В свою очередь, начав самостоятельную работу постановщика и педагога, углубив свое знание «системы» во время пребывания в МХАТ с 1924 по 1931 год, Завадский также применял ее творчески, индивидуально. Впервые это ясно показали осуществленные им на сцене ЦТКА постановки «Мстислава Удалого» И. Прута (1932) и «Гибели эскадры» А. Корнейчука (1934). «Через психологию действующих лиц подойти к вскрытию внутренних идей людей и эпохи», — определял Завадский общее направление работы над «Мстиславом Удалым» К «Гибель эскадры» требует актерского вживания в роль; пьеса может зазвучать по-настоящему только через актера, только тогда, когда методы актера будут основываться на реалистической глубине, реалистическом осмыслении и освоении материала», — объяснял он принципы постановки «Гибели эскадры». Он требовал от исполнителей мягкости, душевности, лиризма в раскрытии образов современников.

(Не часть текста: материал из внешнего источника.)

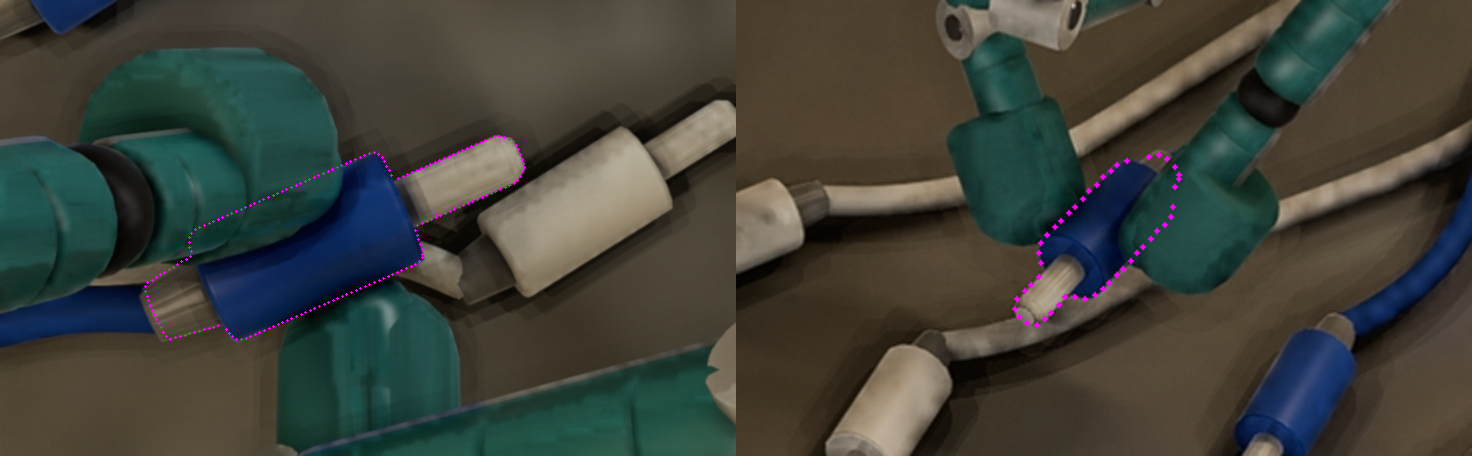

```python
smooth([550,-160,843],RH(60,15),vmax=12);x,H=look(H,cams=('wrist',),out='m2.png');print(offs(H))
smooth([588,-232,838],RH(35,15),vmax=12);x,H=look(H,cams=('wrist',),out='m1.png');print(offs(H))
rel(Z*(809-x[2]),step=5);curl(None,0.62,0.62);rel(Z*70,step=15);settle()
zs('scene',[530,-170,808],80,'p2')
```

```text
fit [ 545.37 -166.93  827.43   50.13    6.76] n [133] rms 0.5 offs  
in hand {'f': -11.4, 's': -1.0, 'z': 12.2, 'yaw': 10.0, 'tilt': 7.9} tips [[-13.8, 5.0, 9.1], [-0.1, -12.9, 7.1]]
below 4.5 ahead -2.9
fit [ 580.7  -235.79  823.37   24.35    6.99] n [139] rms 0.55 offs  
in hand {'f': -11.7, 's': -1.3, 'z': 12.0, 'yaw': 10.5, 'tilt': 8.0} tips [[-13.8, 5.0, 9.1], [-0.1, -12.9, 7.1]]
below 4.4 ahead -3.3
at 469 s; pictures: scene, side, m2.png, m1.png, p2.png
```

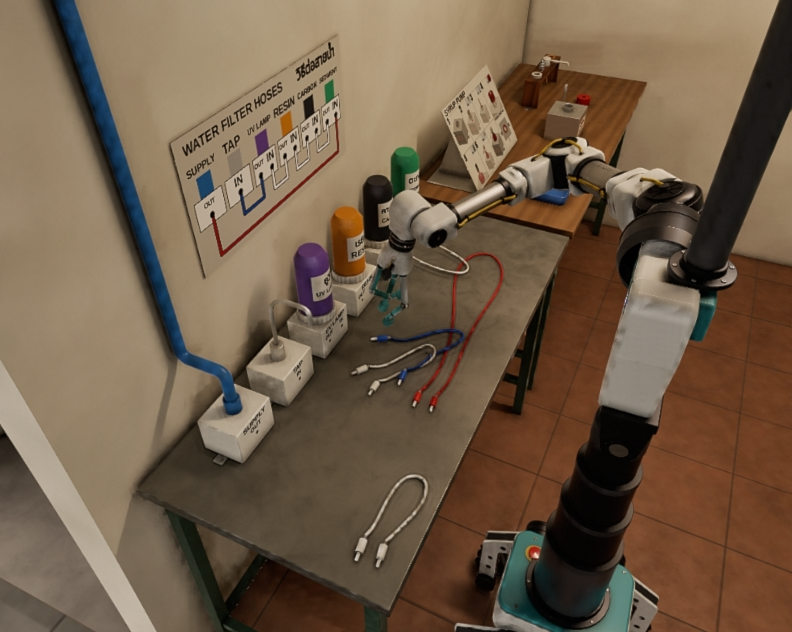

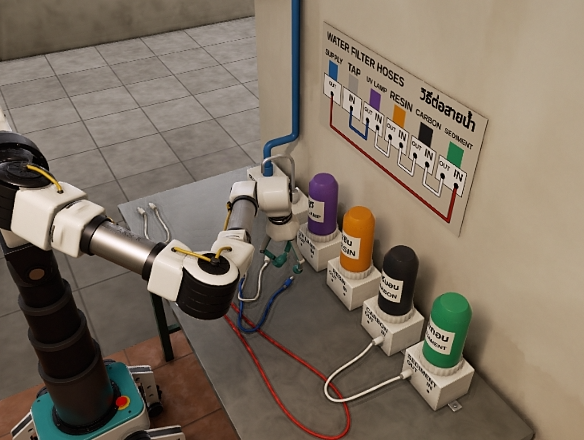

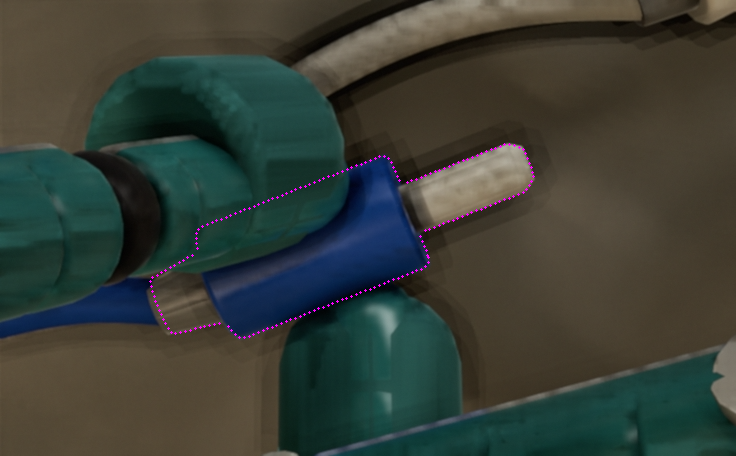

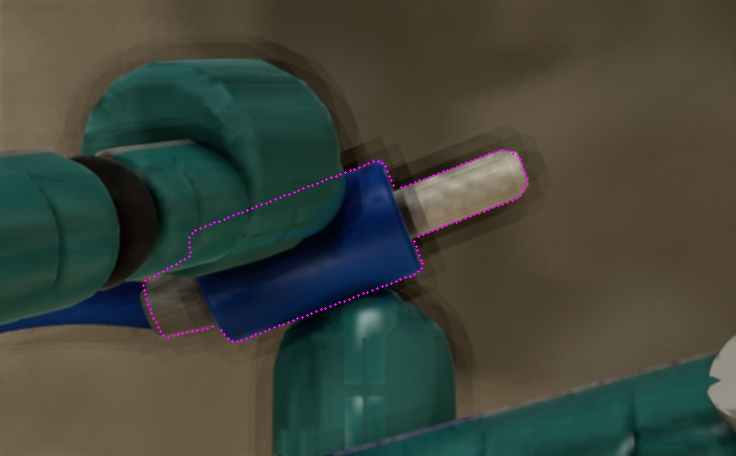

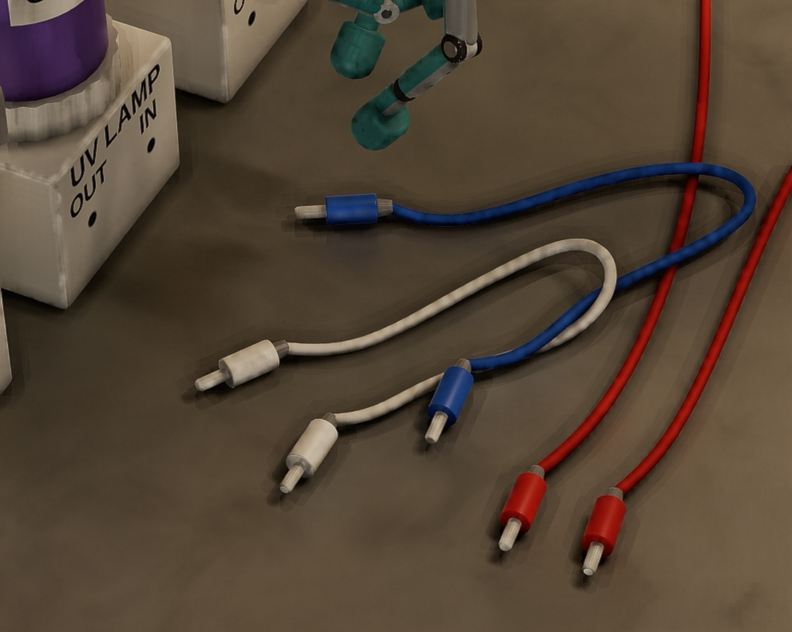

В двадцатые годы Завадский ограниченно и не во всем верно толковал учение Станиславского. В «системе» его привлекал прежде всего призыв к пробуждению в актере сознательными средствами подсознательных творческих процессов, понимаемых, как нечто таинственное, субъективное. Узко, в отрыве от идейного роста и развития учеников воспринималось режиссером значение профессионального мастерства в искусстве актера. Задача перевоплощения понималась ограниченно, создавался культ актерской техники.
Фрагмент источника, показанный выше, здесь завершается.